GSE73002

• In the present study, the expression profiles of serum miRNA in several large cohorts have been examined to identify novel miRNA that can be used to detect early stage breast cancer.

• A total of 1280 serum samples of breast cancer patients stored in the National Cancer Center Biobank were used. In addition, 2836 serum samples were obtained from non-cancer controls, 451 from patients with other types of cancers, and 63 from patients with non-breast benign diseases.

• miRNA expressions were compared between patients with breast cancer and non-breast cancer, and a combination of five miRNA was found to be able to detect breast cancer. 
  1. miR-1246
  2. miR-1307-3p
  3. miR-4634
  4. miR-6861-5p
  5. miR-6875-5p
• This combination had a sensitivity of 97.3%, specificity of 82.9% and accuracy of 89.7% for breast cancer in the test cohort.

• A total of 400 patients with other cancers (100, 98, 50, 50, 50 and 52 cases of pancreatic, biliary tract, colon, gastric, esophageal and hepatic cancers, respectively) and 21 patients with non-malignant pancreatic ⁄ biliary tract disease who were registered in the National Cancer Center (NCC) Biobank were included to determine the circulating miRNA in control subjects. 
• Whole miRNA expression profiles of these serum samples are present in the Gene Expression Omnibus (GEO) database (GSE59856), and the registered data and clinical information(21) were used in the present study.

• To normalize the signals across the different microarrays tested, three pre-selected internal control miRNA (miR-149-3p, miR-2861 and miR-4463), which had been stably detected in more than 500 serum samples, were used.
• Each miRNA signal value was standardized with the ratio of the average signal value of the three internal control miRNA to the pre-set value.

• The diagnostic index showed high performance for all cancer stages (stage 0, 98.0%; stage 1, 98.1%; stage 2, 95.7%; stage 3, 100%; stage 4, 96.2%), and TNM grades (T: Tis, 97.7%; T1, 98.2%; T2, 95.8%; T3, 90.9%; T4, 97.1%; N: N0, 97.2%; N1, 98.2%; N2, 92.9%; N3, 100%; and M: M0, 97.3%; M1, 96.2%).

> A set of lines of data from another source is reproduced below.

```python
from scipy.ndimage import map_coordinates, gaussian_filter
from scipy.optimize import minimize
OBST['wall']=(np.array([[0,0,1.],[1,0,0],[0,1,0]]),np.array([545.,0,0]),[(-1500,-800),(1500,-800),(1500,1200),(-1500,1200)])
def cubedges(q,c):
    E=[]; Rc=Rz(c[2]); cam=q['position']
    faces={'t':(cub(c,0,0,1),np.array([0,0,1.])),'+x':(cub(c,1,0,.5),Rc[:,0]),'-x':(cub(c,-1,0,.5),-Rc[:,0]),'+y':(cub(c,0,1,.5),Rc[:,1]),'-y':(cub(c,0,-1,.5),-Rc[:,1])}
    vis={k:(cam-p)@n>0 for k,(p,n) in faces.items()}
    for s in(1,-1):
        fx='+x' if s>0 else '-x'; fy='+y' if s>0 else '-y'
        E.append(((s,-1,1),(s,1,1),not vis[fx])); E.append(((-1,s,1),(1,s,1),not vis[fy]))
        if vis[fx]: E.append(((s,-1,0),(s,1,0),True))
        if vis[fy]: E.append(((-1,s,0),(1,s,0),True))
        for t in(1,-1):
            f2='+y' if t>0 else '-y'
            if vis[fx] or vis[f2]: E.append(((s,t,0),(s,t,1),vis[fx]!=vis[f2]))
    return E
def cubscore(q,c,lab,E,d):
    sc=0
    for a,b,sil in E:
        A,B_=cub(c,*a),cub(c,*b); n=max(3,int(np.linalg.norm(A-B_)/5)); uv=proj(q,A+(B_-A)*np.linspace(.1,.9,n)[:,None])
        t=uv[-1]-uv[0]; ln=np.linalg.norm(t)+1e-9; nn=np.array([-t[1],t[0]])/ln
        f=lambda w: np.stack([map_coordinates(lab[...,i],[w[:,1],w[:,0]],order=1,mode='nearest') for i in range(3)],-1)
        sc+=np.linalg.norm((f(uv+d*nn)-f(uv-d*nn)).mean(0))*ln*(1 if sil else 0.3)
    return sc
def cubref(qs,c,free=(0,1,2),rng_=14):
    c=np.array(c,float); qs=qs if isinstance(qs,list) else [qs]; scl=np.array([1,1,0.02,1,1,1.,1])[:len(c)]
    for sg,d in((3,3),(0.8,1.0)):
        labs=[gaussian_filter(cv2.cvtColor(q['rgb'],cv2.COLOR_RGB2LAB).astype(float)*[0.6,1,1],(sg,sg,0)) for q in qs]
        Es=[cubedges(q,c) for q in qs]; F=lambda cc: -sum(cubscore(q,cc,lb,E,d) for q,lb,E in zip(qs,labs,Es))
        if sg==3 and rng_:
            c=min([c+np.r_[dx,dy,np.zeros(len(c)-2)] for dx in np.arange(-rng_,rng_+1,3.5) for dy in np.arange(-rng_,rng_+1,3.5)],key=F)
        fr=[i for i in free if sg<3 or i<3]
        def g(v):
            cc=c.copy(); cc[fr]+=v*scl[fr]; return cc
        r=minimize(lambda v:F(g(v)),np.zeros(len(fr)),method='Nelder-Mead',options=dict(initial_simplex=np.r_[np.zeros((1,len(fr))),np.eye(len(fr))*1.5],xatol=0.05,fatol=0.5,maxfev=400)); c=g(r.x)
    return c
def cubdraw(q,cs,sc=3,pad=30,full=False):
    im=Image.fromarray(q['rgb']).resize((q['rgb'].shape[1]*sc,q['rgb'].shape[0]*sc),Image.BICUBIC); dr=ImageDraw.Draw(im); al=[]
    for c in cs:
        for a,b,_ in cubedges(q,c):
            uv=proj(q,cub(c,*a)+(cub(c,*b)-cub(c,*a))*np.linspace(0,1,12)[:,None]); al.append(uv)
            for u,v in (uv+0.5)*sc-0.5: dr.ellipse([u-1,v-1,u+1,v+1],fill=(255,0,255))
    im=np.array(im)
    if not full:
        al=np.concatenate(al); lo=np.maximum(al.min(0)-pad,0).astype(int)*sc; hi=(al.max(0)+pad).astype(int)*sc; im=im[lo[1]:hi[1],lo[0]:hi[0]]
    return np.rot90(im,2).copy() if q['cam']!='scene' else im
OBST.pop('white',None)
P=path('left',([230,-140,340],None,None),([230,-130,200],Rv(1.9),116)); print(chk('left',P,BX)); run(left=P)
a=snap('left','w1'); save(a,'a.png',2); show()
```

• A problem with the developed diagnostic index is that it cannot distinguish benign breast diseases from breast cancer.
• With this diagnostic index, benign breast diseases were identified as breast cancer. Therefore, it might be used for breast hyperplasia.
• However, as one aim of the present study was to identify an initial screening technique that provides good reasoning and motivation for more women to undergo mammography, we believe that the problem of false-positive results of the diagnostic index caused by benign breast diseases is acceptable at the present time. 
• However, studies should be performed in the future to improve the diagnostic index so that it can distinguish benign breast diseases from breast cancer.

• Here, we compared breast benign disease cases with non-cancer cases.

• A classification model has been built using Trainset. The selected probe was:
  1. hsa-mir-1307-3p

• The model has been tested using Testset.